Here's a protocol-level workaround:

import contextlib
import threading

from opentrons import protocol_api

metadata = {
    'apiLevel': '2.5'  # Required for set_rail_lights() and rail_lights_on.
}

@contextlib.contextmanager
def flashing_rail_lights(
    protocol: protocol_api.ProtocolContext, seconds_per_flash_cycle=1.0
):
    """Flash the rail lights on and off in the background.

    Source: https://github.com/Opentrons/opentrons/issues/7742

    Example usage:

        # While the robot is doing nothing for 2 minutes, flash lights quickly.
        with flashing_rail_lights(protocol, seconds_per_flash_cycle=0.25):
            protocol.delay(minutes=2)

    When the ``with`` block exits, the rail lights are restored to their original
    state.

    Exclusive control of the rail lights is assumed.

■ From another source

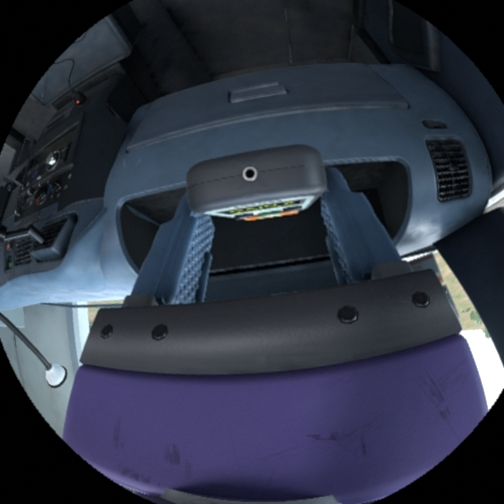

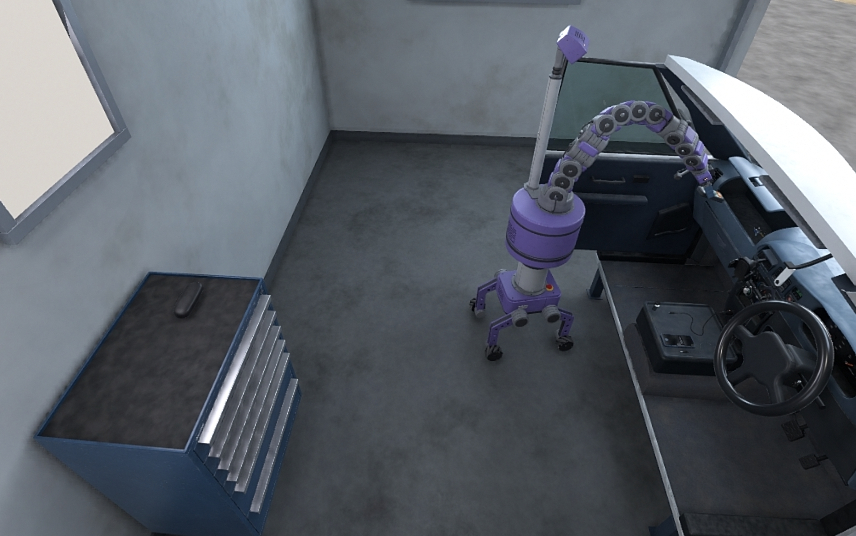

For example, within the ``with``
    block, you must not call `ProtocolContext.set_rail_lights` yourself, inspect
    `ProtocolContext.rail_lights_on`, or nest additional calls to
    `flashing_rail_lights`.
    """
    original_light_status = protocol.rail_lights_on

    stop_flashing_event = threading.Event()

    def background_loop():
        while True:
            protocol.set_rail_lights(not protocol.rail_lights_on)
            # Wait until it's time to toggle the lights for the next flash or we're
            # told to stop flashing entirely, whichever comes first.
            got_stop_flashing_event = stop_flashing_event.wait(
                timeout=seconds_per_flash_cycle/2
            )
            if got_stop_flashing_event:
                break

    background_thread = threading.Thread(
        target=background_loop, name="Background thread for flashing rail lights"
    )

    try:
        if not protocol.is_simulating():
            background_thread.start()
        yield

    finally:
        # The ``with`` block might be exiting normally, or it might be exiting because
        # something inside it raised an exception.
        #
        # This accounts for user-issued cancelations because currently (2021-05-04),
        # the Python Protocol API happens to implement user-issued cancellations by
        # raising an exception from internal API code.
        if not protocol.is_simulating():
            stop_flashing_event.set()
            background_thread.join()

        # This is questionable: it may issue a command to the API while the API
        # is in an inconsistent state after raising an exception.
        protocol.set_rail_lights(original_light_status)

def run(protocol: protocol_api.ProtocolContext):
    tip_rack = protocol.load_labware("opentrons_96_tiprack_300ul", 1)
    pipette = protocol.load_instrument("p300_multi_gen2", mount="left")

    pipette.pick_up_tip(tip_rack.wells()[0])

    with flashing_rail_lights(protocol, seconds_per_flash_cycle=0.5):
        protocol.delay(minutes=2)

    pipette.return_tip(tip_rack.wells()[0])

I have a few 👍s in Slack for officially recommending this to Opentrons' internal Support, Science, and Applications Engineering teams.

We're not yet sure whether we want to document this workaround for external users, though. We might instead want to add a flash_lights parameter to pause() and delay() and encourage people to use that, for example.